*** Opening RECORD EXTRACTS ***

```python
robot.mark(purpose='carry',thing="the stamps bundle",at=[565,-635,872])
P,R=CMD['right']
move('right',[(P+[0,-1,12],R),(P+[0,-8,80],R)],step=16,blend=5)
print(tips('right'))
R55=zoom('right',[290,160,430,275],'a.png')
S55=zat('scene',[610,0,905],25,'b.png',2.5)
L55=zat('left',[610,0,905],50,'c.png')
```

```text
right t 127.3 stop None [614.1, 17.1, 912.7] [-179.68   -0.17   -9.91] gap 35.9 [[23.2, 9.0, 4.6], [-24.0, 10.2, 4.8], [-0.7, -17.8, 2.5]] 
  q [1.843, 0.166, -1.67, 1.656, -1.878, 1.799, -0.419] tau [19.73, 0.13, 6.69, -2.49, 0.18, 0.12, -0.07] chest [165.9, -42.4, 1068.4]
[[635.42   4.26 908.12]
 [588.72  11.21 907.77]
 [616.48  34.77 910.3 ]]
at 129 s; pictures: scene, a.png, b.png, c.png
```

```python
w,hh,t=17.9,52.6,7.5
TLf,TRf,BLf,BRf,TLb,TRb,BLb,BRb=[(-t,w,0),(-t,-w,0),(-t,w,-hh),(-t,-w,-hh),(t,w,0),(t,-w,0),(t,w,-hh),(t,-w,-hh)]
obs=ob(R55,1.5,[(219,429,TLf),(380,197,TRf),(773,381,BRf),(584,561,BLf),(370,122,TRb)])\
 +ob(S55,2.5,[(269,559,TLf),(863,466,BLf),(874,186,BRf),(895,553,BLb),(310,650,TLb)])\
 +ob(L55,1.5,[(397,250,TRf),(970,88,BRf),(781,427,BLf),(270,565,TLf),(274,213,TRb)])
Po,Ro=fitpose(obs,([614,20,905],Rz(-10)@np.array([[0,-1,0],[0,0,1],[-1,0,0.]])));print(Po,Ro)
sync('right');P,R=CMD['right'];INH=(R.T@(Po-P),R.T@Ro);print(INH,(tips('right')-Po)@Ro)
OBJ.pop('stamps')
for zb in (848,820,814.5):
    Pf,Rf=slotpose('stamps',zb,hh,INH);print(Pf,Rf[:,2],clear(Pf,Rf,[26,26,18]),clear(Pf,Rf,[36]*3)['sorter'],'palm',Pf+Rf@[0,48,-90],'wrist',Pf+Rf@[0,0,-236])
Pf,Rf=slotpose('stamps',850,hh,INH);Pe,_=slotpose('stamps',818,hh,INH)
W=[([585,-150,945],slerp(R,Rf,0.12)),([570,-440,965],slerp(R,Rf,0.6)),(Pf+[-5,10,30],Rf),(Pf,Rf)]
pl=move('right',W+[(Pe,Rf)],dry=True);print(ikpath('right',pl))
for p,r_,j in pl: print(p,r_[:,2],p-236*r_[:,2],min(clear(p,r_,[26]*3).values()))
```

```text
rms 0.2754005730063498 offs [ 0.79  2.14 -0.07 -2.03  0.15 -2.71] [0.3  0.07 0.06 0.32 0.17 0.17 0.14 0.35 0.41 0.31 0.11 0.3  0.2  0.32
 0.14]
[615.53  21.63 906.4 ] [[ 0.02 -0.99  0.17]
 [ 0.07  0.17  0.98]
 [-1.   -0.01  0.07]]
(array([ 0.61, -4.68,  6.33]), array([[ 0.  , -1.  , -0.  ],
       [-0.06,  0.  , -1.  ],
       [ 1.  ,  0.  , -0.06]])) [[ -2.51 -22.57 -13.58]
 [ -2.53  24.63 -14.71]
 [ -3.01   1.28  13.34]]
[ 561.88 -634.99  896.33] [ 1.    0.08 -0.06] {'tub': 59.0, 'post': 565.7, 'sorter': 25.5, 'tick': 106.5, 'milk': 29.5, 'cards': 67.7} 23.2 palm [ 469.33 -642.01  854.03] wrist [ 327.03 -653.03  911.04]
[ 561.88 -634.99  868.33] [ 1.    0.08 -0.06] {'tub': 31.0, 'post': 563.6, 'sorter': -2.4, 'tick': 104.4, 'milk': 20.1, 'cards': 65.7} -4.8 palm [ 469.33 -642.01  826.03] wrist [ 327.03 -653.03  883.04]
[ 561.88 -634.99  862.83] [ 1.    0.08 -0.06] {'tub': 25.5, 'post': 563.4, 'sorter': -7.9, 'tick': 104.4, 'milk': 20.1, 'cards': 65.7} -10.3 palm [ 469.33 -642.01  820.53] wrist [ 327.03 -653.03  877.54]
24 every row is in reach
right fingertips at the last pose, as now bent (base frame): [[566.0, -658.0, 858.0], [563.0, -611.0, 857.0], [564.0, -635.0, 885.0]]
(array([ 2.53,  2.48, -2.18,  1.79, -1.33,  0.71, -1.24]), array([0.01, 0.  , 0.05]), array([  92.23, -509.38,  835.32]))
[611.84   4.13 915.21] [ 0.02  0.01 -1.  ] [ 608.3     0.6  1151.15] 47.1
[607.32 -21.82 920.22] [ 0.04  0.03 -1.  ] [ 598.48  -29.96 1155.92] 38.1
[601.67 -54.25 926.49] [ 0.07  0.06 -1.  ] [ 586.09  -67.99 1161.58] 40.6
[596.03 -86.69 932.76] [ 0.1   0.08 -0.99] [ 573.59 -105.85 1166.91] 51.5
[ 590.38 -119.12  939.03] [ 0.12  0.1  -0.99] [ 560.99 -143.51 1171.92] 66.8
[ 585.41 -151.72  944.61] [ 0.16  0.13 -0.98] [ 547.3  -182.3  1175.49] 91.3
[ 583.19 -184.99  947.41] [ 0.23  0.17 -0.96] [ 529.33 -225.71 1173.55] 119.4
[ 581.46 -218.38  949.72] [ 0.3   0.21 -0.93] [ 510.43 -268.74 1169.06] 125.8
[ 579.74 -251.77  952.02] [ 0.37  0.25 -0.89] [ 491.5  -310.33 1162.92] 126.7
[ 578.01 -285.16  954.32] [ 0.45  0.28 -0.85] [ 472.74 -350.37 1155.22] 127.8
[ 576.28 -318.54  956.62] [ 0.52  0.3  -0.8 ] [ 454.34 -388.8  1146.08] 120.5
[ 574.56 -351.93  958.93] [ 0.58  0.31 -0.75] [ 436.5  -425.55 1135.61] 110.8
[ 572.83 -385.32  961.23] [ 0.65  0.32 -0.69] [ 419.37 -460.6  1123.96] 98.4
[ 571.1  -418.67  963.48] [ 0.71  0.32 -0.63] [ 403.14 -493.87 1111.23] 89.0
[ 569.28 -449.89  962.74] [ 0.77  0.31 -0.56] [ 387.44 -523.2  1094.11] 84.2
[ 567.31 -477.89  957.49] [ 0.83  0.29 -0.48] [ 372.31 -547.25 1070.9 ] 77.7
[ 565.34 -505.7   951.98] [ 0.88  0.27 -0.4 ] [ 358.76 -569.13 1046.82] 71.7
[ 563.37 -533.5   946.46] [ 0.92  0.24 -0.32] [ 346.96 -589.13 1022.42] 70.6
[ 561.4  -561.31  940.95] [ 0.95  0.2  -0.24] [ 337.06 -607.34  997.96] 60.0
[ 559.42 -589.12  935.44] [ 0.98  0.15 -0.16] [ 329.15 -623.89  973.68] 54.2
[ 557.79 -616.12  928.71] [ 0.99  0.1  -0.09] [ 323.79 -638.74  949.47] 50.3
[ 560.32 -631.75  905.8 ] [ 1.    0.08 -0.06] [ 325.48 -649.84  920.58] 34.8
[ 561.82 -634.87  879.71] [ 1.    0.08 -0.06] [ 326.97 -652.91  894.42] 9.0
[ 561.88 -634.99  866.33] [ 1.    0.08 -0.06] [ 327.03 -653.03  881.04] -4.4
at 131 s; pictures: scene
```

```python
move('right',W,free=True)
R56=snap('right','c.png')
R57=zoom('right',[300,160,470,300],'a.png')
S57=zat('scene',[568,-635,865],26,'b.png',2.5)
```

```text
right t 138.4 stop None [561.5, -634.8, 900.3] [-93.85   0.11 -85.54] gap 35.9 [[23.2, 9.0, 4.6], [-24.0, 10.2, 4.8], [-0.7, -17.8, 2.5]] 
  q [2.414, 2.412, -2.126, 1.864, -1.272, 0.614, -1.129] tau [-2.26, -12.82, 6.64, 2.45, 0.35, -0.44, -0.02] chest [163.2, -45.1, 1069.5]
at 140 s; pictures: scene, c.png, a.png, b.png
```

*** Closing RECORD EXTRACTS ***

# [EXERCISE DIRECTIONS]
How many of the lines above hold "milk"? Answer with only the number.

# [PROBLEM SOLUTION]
3